Thursday, February 23, 2017

Q&A with Marilyn Singer

Marilyn Singer, photo by Linda Gallop
Marilyn Singer's many books for children include Echo Echo, Mirror Mirror, Follow Follow, and the forthcoming Feel the Beat. She lives in Brooklyn and in Washington, Connecticut. 

Q: Echo Echo is the third of your books of reverso poems. How did you come up with the idea originally, and why did you choose to focus on Greek myths this time?

A: For readers who haven’t encountered it, the reverso is a poem with two halves. The second half reverses the lines of the first half, with changes only in punctuation and capitalization. That second part has to say something completely different from the first.

Reversos work particularly well based on narratives and as such fall into three categories which feature either:  1) one character with two POVs; 2) one character at two points in time; 3) two characters, usually with opposing POVs. 

My first two books of reversos were based on fairy tales, which have strong stories, so I could make them fit into one of the above categories.  Greek myths also have multi-layered narratives, and they are taught in school.  In addition, I’ve always loved them, and so do most students.  It was a natural extension to go from fairy tales to myths.

Q: One of the poems deals with Pandora's box. Why did you select that particular tale, and how does this set of poems reflect the two sides of the story?

A: Pandora’s Box is such a popular and beguiling myth that I had to use it. In the first half of my poem, Pandora, as is typical, is blamed for loosing evils into the world. 

But I always found it somewhat troubling that the poor young woman has always taken the rap.  So the second half is more sympathetic—she may be curious and weak, but she didn’t collect those evils and she might well be a pawn of the gods.

Q: You have a new book of poems coming out this spring, Feel the Beat!: Dance Poems That Zing from Salsa to Swing. Why did you decide to focus on poems relating to dance, and what do you see as the intersection between dance and poetry?

A: My husband and I have been taking social dance lessons for over 12 years, particularly in swing, ballroom, and Latin dance. For a while I’ve wanted to feature those dances in poems.

One day I decided to challenge myself—something I like to do—and write the poems in the rhythms of the dances. Poetry, of course, is also rhythmic—dancerly, if you like—so it made sense to feature dances in poems.

There is a CD which accompanies the book and on it I read the poems over music, adding another layer to the work.
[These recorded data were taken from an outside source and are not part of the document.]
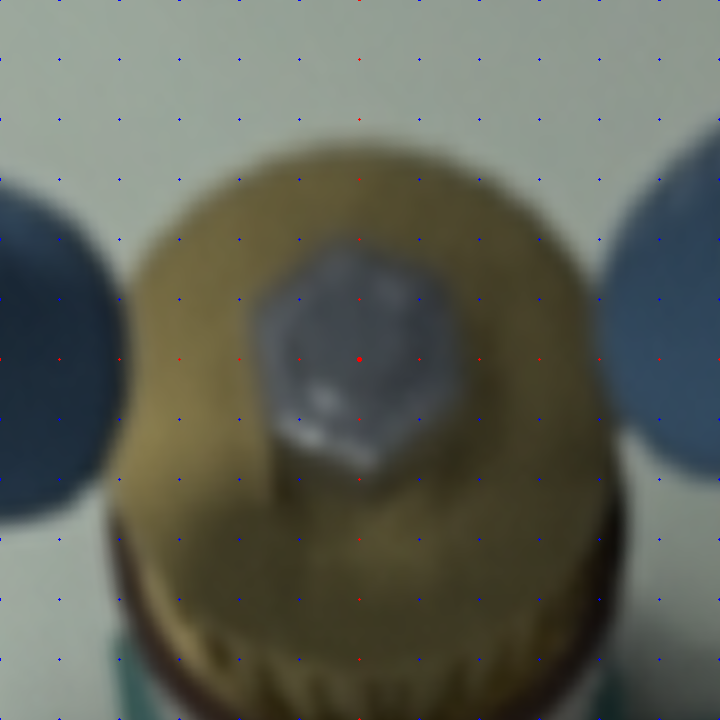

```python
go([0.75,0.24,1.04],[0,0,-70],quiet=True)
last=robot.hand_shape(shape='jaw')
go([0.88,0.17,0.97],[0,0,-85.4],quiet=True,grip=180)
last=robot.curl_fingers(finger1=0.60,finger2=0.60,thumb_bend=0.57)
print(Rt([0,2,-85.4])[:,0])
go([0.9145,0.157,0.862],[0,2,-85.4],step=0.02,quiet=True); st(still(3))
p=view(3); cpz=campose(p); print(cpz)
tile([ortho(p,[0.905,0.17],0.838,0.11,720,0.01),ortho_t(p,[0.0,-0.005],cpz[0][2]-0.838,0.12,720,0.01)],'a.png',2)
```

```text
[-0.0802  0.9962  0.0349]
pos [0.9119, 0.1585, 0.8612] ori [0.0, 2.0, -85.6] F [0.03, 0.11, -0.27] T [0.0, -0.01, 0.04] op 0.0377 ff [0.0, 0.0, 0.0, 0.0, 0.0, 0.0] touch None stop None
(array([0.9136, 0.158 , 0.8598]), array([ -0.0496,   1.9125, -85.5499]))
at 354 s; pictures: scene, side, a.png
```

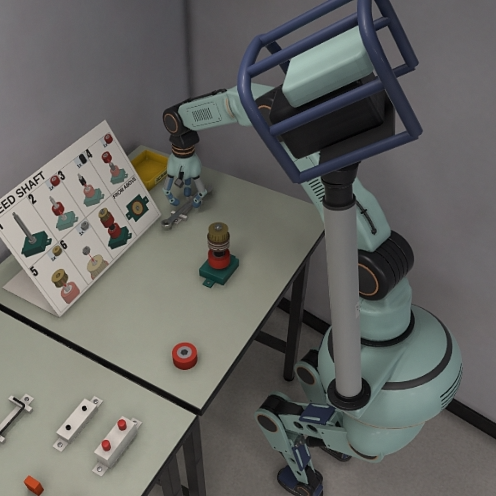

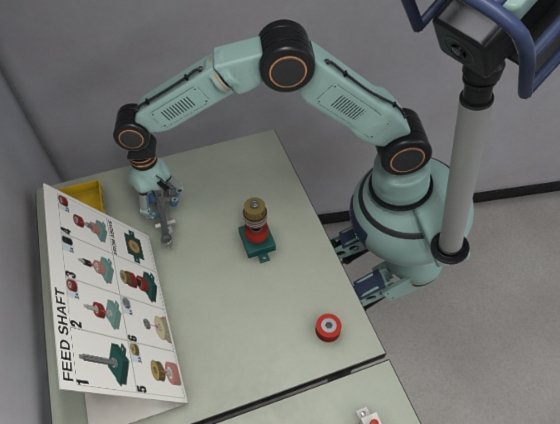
The wonderful illustrations are by Kristi Valiant, who is also a swing dancer.  Lots of zing all around!

Q: You've written many books--do you usually work on one at a time, or do you have several going on at once?
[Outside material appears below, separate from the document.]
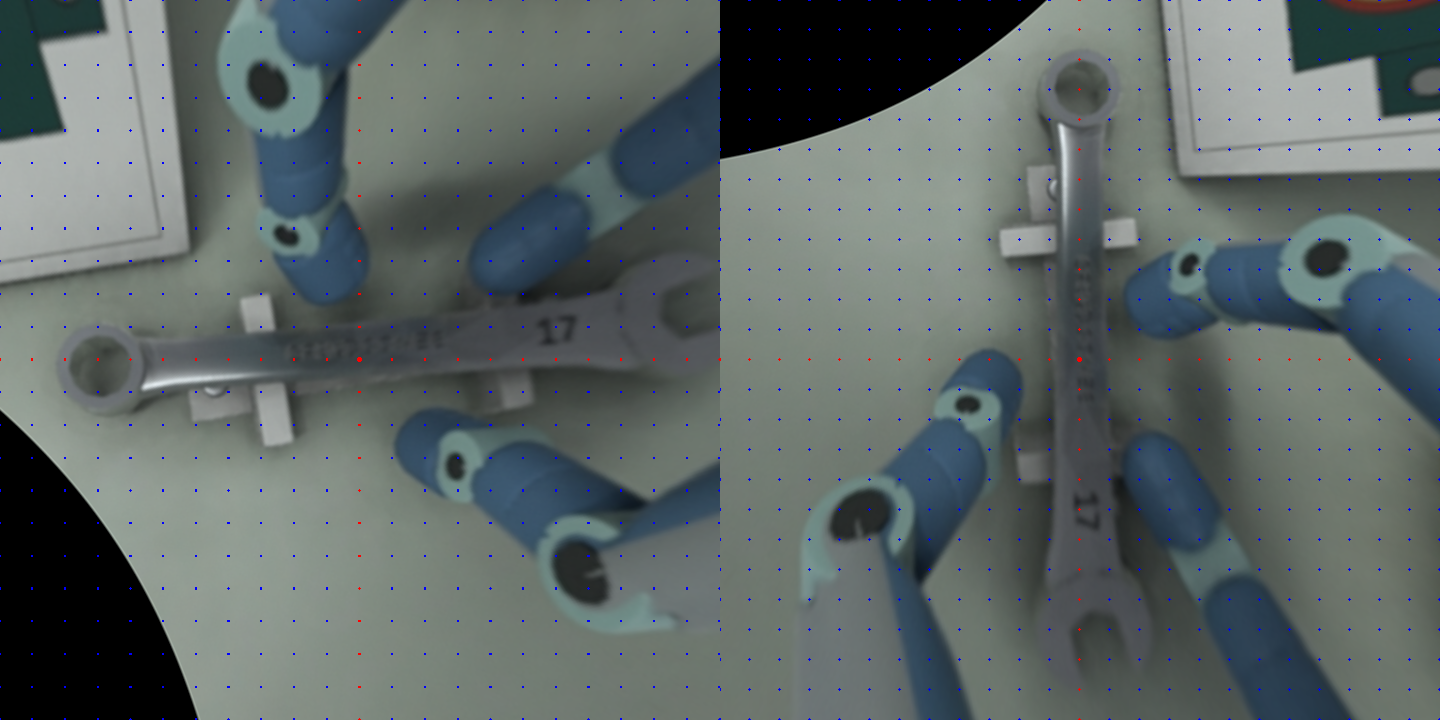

A: Sometimes I work on more than one at a time, especially if I need a breather from a genre. More typically, however, I do revisions (generally based on editorial comments) on one book while I’m writing a new book.

Q: What are you working on now?

A: Besides revisions?  ;-)  I’m writing a middle grade novel which is a ghost story and I’m about to start on a collection of poems about presidential pets, which will be published by Disney-Hyperion.

Q: Anything else we should know?

A: Besides Feel the Beat!, I have a collection of poems about global New Year celebrations, Every Month’s a New Year, coming out this fall from Lee & Low and illustrated by Susan L. Roth. 

And among my books next year will be Have You Heard about Lady Bird?, poems about the First Ladies, which will be published by Disney-Hyperion and illustrated by Nancy Carpenter, and I’m the Big One Now, poems about seminal experiences for five- and six-year-olds, from Wordsong/Boyds Mills Press, illustrated by Jana Christy.

--Interview with Deborah Kalb. Echo Echo is illustrated by Josée Masse, and both it and Feel the Beat are published by Dial.